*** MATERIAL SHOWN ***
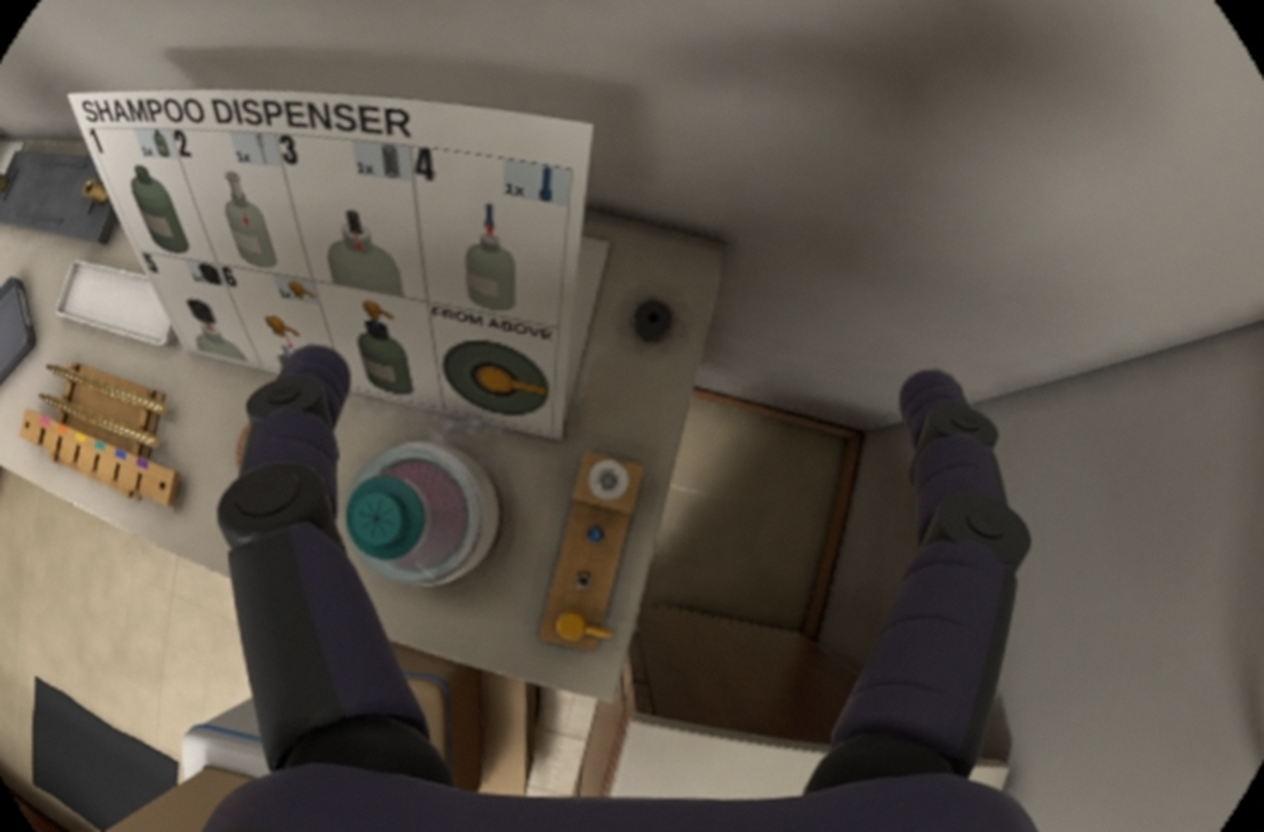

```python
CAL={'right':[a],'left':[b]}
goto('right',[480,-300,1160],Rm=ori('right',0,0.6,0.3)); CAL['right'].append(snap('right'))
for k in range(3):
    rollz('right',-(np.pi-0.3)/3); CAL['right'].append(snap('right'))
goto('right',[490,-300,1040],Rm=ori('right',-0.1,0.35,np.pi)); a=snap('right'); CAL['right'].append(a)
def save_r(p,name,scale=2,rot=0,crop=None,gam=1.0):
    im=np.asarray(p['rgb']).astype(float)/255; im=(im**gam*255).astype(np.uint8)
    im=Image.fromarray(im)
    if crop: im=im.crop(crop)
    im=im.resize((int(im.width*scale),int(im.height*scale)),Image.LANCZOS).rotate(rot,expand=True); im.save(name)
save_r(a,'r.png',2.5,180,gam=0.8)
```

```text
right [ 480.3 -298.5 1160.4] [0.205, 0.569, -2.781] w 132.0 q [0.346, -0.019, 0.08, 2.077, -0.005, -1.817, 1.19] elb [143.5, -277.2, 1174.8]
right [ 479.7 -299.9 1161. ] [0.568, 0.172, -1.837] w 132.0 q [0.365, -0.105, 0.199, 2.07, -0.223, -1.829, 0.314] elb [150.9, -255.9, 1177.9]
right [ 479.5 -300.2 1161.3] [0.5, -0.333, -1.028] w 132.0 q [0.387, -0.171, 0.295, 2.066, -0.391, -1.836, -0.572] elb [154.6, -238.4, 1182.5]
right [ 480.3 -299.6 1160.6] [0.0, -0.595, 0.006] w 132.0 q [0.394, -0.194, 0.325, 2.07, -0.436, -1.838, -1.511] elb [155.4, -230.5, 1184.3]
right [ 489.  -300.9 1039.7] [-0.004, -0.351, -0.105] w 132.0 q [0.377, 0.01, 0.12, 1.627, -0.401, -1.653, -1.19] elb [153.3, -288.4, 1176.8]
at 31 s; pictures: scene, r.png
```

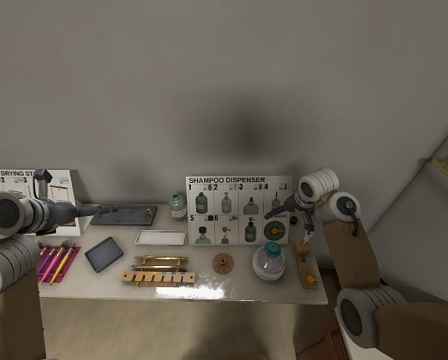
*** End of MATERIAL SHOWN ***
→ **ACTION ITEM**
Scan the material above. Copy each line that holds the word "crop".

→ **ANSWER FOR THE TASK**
def save_r(p,name,scale=2,rot=0,crop=None,gam=1.0):
    if crop: im=im.crop(crop)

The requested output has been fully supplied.